The Harriet and Thomas Beare House is a Victorian house located on Reeves Drive in the Near Southside Historic District of Grand Forks, North Dakota. The Harriet and Thomas Beare House was added to the National Register of Historic Places in 1995. It is also known as the Margaret E. Bowler Murphy and Michael F. Murphy House.

==History==
The house was built in 1901 for real estate investor Thomas Beare. In 1903, he sold the home to state senator and Grand Forks Mayor Michael F. Murphy (1858-1930) and his wife Margaret Bowler Murphy (1857–1917). They enlarged and remodeled the residence, building an addition for their family.
The house was located on the most prestigious residential street in Grand Forks, and exemplifies the conspicuous consumption of the cities' elite during the Progressive Era and the growth of the Second Dakota Boom (1889-1915).

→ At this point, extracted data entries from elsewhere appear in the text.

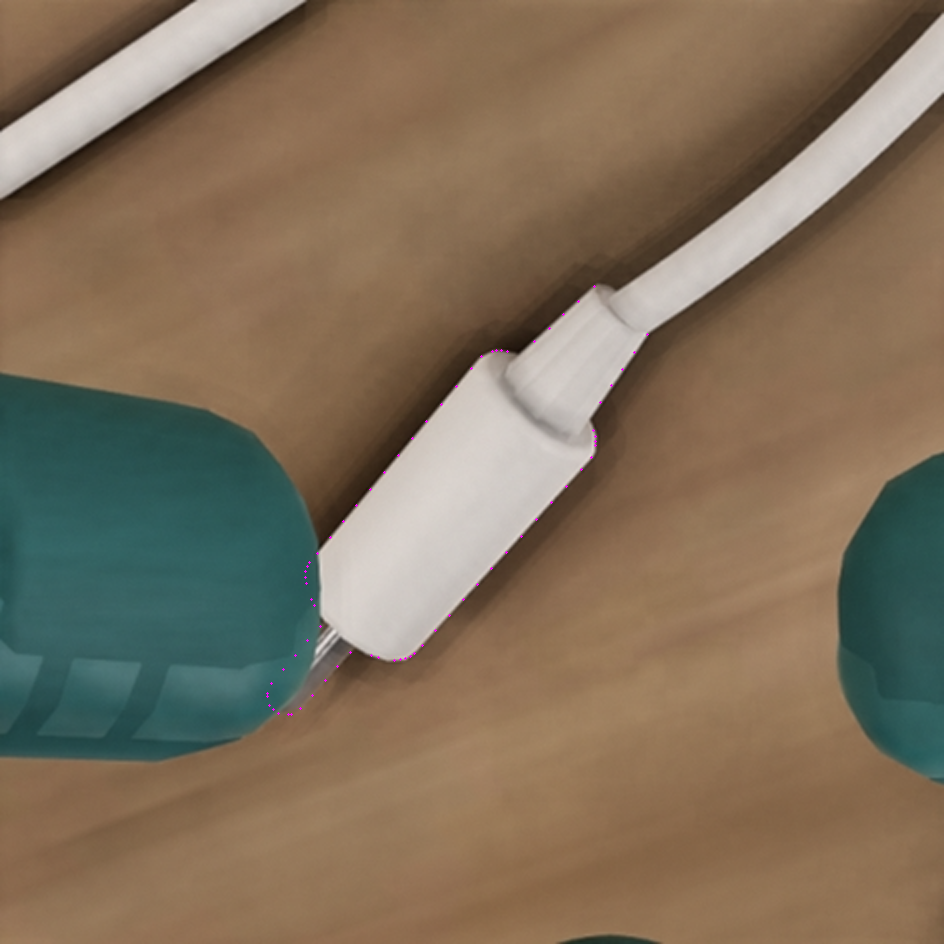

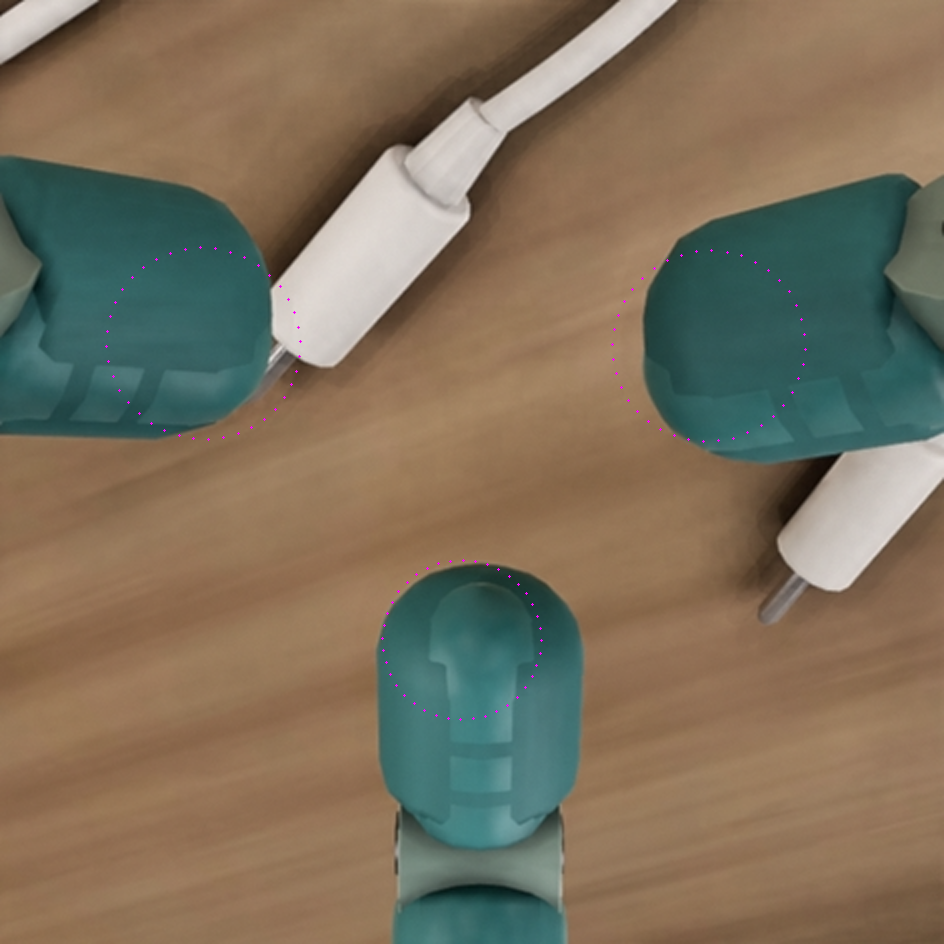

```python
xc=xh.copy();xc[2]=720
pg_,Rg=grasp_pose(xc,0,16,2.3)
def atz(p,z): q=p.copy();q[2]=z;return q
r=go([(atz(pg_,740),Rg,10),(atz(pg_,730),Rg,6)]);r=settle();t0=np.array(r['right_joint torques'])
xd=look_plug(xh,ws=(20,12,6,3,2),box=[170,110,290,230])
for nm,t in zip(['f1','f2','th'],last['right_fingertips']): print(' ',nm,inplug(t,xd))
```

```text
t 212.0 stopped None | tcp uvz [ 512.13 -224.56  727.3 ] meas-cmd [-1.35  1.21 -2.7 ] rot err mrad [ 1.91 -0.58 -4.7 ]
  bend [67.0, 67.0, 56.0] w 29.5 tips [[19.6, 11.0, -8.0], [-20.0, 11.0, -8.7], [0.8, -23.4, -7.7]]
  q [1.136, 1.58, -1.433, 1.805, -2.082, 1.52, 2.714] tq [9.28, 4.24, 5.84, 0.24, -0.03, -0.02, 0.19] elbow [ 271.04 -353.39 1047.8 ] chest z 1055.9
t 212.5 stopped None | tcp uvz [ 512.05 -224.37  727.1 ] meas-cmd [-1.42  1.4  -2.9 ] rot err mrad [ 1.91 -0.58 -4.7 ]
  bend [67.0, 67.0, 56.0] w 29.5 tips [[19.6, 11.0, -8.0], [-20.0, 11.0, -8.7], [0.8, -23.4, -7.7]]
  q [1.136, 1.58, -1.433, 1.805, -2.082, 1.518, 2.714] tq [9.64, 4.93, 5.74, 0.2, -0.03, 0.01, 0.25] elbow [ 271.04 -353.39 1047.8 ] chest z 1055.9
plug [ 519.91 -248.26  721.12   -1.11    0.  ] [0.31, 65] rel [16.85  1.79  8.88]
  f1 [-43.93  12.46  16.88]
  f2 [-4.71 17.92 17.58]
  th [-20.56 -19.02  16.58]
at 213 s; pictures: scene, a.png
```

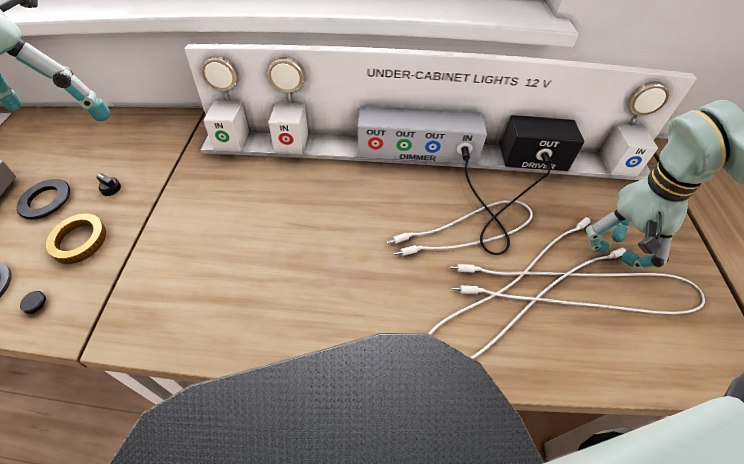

The house is a significant example of the Queen Anne style with elements taken from the Classical Revival style. Queen Anne details include decorative chimneys, complexity of roof shapes such as conical turrets and hipped roof dormers, finials, and fish-scale shingled gable ends. The house is a relatively simple expression of the style and shows signs of transition into the Classical Revival style in its symmetrical facade, Ionic columns, Doric details, and regular footprint. A notable feature is the Porte-cochere which is fairly rare in Grand Forks.